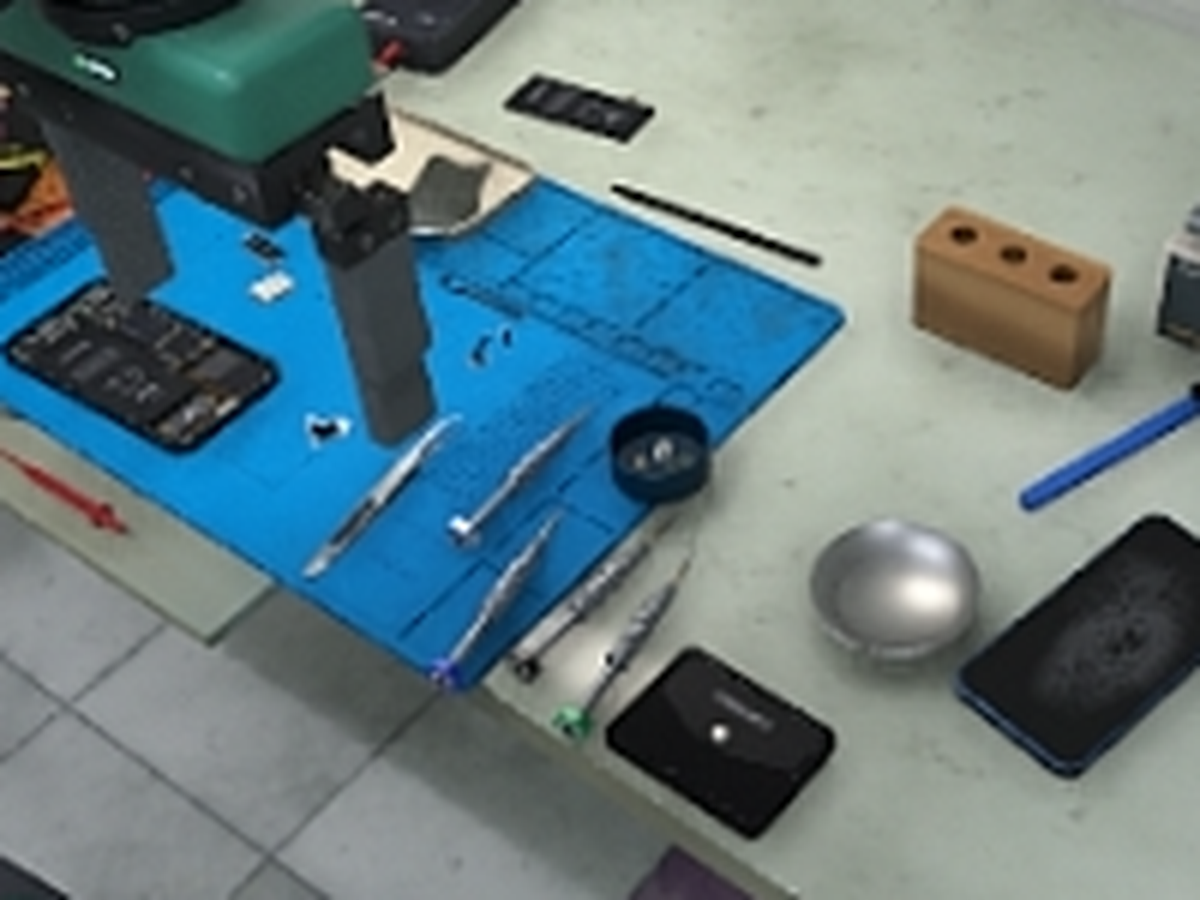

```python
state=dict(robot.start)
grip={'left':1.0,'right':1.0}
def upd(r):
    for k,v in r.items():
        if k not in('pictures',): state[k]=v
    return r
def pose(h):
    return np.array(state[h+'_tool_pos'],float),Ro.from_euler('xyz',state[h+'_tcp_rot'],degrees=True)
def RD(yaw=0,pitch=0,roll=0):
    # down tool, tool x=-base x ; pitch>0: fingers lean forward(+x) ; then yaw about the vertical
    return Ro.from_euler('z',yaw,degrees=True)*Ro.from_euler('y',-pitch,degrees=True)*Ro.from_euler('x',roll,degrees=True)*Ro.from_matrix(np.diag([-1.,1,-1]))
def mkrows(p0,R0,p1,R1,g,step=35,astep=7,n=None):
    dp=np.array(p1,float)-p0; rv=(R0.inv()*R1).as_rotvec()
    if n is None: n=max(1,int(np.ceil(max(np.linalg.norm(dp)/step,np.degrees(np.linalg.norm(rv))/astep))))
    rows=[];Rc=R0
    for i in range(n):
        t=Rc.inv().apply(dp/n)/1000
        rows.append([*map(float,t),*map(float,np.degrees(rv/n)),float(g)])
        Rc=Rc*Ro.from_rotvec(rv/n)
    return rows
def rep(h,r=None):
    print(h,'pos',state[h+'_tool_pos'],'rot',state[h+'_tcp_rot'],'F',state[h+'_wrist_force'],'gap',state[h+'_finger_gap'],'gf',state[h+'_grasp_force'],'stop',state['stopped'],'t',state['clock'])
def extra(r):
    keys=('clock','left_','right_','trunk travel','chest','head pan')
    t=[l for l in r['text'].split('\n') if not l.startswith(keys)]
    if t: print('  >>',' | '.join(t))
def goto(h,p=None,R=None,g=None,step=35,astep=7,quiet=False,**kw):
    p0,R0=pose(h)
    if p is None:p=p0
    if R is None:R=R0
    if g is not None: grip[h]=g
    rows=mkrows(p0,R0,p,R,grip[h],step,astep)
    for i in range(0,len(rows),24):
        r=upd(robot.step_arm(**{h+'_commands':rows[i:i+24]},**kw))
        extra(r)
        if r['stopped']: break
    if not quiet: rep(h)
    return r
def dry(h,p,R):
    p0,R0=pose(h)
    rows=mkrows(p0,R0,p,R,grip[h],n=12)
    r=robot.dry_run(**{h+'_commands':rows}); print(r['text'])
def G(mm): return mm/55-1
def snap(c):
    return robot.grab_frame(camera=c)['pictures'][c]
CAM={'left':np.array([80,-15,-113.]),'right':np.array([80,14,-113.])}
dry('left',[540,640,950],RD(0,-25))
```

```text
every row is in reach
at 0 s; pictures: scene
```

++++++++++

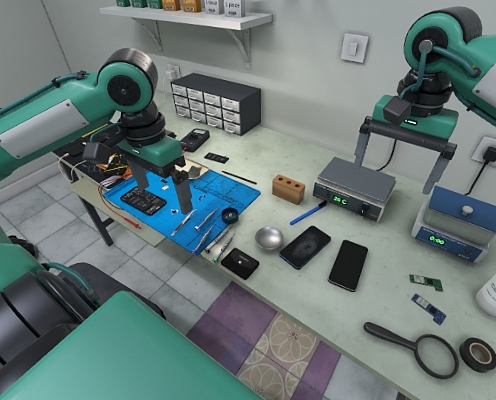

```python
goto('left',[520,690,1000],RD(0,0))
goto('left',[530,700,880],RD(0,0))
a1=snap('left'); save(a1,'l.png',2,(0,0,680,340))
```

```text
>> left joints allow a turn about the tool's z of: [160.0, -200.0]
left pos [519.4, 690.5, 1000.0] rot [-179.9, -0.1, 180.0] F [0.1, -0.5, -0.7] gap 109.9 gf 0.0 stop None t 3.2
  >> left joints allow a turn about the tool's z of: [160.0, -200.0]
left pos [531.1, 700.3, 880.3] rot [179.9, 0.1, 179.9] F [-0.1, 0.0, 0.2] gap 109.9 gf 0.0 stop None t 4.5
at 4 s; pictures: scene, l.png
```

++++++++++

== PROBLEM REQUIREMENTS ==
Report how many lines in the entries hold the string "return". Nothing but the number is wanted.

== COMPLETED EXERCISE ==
7